Friday, April 27, 2007

A New Project NOW?

The announcement of exciting and ambitious plans for development of the now vacant Tropicana Block with an impressive mixed-use development prompts several important thoughts as well as questions. It is clear that the City of St. Petersburg has a vested interest in encouraging tax-base building development and with the impressive developer’s track record is eager to line up in support of the proposed development. It is equally clear that there is much promise in this historically well located and desirable downtown location. Truly quality project concepts and locations can overcome obstacles other possible development proposals cannot get past. There is evidence of this in the aftermath of the apparent investor driven downtown market boom fueled by much speculation, abundant capital and pro-development municipal encouragement. The approval for development of many more projects than are currently being built is near term evidence that fundamental market components are still lacking.

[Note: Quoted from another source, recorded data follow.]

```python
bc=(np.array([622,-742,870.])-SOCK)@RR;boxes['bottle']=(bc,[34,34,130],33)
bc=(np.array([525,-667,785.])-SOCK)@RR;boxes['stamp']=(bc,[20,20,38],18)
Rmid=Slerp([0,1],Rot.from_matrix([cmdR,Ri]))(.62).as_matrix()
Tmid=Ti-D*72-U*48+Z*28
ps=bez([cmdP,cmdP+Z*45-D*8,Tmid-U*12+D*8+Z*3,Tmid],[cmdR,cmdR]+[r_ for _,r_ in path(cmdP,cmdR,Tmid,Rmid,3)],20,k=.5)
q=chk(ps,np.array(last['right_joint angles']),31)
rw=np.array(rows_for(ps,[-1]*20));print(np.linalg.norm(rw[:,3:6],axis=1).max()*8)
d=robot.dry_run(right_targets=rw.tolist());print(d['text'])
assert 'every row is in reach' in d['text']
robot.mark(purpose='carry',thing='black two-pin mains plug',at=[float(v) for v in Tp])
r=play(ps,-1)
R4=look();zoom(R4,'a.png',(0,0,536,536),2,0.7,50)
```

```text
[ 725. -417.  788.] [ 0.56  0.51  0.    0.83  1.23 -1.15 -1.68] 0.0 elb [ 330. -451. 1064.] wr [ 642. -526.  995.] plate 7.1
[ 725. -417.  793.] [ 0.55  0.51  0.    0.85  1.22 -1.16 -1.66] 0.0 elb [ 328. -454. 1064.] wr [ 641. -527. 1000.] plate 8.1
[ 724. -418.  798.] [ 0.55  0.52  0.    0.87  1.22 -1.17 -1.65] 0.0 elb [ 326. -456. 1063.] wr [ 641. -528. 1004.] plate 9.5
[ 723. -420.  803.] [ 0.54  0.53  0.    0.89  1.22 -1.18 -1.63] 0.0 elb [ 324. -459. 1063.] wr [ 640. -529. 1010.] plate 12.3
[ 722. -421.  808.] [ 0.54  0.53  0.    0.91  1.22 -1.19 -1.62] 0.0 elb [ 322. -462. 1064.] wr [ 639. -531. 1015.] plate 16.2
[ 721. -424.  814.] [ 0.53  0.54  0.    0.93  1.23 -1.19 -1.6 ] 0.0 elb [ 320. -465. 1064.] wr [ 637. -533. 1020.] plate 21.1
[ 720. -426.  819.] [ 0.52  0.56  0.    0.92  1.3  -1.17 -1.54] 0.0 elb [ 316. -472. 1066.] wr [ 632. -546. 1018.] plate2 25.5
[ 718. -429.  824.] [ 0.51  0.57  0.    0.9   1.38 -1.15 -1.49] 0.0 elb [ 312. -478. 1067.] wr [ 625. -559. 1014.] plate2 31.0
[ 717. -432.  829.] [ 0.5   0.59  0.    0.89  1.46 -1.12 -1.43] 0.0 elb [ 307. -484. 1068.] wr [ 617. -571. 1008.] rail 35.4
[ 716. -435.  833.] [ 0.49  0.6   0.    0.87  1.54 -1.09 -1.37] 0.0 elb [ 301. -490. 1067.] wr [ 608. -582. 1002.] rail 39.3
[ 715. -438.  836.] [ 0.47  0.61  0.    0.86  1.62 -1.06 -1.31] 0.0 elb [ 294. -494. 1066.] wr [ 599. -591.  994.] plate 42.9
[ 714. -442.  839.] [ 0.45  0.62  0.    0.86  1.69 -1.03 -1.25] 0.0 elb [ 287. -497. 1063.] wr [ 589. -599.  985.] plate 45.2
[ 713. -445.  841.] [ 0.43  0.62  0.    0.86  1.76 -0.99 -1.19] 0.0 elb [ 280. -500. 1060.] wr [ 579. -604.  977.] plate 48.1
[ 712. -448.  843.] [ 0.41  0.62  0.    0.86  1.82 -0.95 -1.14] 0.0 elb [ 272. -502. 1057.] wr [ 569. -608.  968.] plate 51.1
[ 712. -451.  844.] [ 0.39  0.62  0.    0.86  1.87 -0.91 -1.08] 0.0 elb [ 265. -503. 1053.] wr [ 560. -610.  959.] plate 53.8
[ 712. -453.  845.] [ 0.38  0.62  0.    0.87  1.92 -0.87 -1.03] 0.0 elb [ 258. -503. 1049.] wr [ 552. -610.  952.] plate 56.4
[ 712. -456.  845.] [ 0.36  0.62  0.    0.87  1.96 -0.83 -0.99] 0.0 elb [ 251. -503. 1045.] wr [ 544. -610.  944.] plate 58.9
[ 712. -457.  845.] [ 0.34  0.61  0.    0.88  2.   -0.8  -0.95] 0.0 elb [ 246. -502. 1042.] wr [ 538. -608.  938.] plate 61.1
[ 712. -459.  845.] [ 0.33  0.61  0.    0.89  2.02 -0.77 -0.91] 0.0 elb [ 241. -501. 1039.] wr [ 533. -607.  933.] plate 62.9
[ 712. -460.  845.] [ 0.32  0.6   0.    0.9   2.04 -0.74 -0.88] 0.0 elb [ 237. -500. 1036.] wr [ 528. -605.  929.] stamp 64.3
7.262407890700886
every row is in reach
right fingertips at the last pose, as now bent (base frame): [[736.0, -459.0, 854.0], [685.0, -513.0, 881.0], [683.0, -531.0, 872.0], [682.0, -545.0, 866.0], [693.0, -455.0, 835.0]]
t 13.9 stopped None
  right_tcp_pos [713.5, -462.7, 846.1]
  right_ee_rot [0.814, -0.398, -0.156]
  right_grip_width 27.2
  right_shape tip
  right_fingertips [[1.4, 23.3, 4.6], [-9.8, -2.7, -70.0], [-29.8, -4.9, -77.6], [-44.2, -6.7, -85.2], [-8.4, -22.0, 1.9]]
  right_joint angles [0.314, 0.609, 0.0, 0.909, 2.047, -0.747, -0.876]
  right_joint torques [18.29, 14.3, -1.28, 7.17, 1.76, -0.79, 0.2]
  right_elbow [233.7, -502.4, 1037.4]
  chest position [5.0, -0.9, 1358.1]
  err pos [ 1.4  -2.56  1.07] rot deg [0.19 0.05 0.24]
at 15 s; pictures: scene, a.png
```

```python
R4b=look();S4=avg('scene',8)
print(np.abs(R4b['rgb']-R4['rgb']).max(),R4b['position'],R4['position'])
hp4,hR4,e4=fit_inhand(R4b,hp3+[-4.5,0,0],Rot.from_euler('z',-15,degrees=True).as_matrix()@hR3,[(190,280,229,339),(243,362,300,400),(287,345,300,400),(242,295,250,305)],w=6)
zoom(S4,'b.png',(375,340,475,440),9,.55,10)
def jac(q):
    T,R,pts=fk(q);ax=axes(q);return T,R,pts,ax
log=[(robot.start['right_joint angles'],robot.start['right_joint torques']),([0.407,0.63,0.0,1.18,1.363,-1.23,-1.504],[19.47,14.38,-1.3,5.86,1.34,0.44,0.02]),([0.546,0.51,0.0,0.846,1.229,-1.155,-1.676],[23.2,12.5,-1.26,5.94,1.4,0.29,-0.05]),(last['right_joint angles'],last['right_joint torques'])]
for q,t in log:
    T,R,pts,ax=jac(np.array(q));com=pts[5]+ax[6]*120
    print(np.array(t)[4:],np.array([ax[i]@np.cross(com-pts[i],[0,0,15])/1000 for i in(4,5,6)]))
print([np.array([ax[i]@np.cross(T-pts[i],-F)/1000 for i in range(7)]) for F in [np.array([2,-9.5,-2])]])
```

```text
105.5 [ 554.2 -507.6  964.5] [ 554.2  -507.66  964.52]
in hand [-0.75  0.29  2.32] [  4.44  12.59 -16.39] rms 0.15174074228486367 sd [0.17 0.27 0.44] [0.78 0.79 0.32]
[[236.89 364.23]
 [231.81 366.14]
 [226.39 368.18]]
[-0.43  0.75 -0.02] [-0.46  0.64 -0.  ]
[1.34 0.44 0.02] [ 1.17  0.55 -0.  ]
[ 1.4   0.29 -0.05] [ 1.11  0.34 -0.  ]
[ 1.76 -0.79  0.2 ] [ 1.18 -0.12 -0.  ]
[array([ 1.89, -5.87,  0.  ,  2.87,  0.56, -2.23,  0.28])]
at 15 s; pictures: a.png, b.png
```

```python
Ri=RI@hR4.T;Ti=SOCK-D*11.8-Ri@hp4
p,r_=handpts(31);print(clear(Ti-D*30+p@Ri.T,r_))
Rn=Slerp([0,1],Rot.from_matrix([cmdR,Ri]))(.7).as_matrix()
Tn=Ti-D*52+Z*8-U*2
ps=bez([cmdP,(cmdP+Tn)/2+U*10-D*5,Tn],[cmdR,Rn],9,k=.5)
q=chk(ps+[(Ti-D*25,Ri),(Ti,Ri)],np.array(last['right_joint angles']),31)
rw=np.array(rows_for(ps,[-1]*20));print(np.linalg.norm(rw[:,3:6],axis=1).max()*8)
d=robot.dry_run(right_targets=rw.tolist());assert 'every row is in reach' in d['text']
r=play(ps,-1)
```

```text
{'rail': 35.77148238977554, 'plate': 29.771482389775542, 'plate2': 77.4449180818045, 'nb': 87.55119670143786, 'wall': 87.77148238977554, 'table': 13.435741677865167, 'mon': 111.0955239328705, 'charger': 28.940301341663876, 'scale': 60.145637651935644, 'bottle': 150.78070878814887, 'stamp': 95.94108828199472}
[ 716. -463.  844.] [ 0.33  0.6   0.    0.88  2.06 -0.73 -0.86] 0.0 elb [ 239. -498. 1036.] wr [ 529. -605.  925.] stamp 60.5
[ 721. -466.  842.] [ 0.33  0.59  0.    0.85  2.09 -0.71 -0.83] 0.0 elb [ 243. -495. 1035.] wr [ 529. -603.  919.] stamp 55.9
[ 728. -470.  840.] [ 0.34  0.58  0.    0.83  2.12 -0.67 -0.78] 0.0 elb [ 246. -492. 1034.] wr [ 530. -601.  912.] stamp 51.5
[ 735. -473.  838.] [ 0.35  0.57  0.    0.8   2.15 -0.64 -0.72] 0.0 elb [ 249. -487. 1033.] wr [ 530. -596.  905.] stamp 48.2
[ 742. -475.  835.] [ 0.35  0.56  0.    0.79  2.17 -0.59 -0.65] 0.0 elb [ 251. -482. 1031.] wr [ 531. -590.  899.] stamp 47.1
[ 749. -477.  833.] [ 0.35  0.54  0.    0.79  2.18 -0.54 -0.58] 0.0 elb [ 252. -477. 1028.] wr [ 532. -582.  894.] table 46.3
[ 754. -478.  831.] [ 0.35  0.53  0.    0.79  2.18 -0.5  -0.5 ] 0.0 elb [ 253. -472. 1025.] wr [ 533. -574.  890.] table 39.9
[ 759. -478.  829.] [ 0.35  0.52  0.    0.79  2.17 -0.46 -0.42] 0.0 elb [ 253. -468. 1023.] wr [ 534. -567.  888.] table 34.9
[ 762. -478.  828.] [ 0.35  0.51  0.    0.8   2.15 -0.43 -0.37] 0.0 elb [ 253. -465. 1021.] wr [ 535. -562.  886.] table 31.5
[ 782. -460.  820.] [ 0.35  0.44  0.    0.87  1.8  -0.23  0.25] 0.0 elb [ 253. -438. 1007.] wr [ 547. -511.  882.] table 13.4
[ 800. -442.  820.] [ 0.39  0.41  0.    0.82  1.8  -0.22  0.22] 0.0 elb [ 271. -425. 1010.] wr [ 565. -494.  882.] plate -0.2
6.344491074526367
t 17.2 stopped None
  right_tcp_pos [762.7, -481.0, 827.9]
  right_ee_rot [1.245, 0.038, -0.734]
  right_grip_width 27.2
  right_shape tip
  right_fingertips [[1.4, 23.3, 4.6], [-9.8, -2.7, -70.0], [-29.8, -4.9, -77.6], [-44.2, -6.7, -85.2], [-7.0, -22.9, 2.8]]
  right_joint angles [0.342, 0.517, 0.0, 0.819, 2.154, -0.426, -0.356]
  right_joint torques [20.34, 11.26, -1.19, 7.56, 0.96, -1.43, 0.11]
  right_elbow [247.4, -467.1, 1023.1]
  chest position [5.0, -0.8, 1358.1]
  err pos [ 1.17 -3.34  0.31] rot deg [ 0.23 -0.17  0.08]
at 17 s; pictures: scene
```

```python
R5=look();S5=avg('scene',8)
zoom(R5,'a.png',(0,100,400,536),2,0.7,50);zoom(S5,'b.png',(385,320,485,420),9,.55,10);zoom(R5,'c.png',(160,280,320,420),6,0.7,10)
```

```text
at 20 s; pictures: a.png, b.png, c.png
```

St. Petersburg’s history of development and Winter residency shows demand for residential and commercial development especially during parts of three decades beginning in the Florida golden era of the 1920’s and extending into the two decades following. In large part what we now know as “downtown” was built up and prospering through the 1950’s. There was little land for development and the area was widely known and desirable. Urban decay resulted because of a shifting of residential patterns and like many other older Tampa Bay area towns the result was in some cases benign neglect. This phenomenon while marked with some significant historic building losses also had the positive effect of dampening any significant enthusiasm for demolition and renewal and thus saving a number of treasured buildings.

Southeast Market Analysts recently updated a 2-year old market analysis report of the Downtown St. Petersburg Condominium market with interesting results. Significant and successful development marked the early phase of the recent 4-5 year “boom-let” most especially water-view and east-northeast urban core locations. All markets of this type have sub-markets defined by existing uses, infrastructure and potential and the area described was the best of the submarkets. Numerous projects announced, both large and small were approved but never funded and in many cases, never started. Those that were funded with “pre-sales” did start and the secondary submarket locations will face a test of the will of non-user-resident investors to close and wait for a future opportunity to sell or walk away and wait for another day.

The latest uncertainties of the market conditions affect the consumer buyer who has the least information available as well as the more informed developers. The same fundamental demand factors dictate market potential now as they have for the last 5-years (and frankly always have). Condominium sales success depends upon current and forecasted future growth of qualified buyers, either users or investors. To be sure, for a time there will be fewer investor risk-takers especially at higher price points and until some amount of confidence and semblance of order is restored to the “Market”. This is now the classic “Field of Dreams” dilemma; “if you build it will they come”? Current forecasts of residential population growth do not support the premise that there are sufficient qualified buyers for nearly 600 condominium units, this could change as well, but the recent boom as noted was fueled less by future residents than investor-flippers.

There is something of a “chicken-egg” relationship as well in this proposed project and others; residential demand depending upon the market segment and price responds to the availability of the services available including but not limited to adequate fire, police, sanitation, and the softer infrastructure of parks, landscaping, social amenities and shopping. This proposed development location offers many if not all of these things at the present time. On the other hand commercial development, restaurants and shopping require critical mass of residency. Current retail vacancies suggest that there is insufficient residential base to support what space is already there but that can and will change. The good news is that all of this has happened before in this area in the style of the era and good locations eventually return to success first.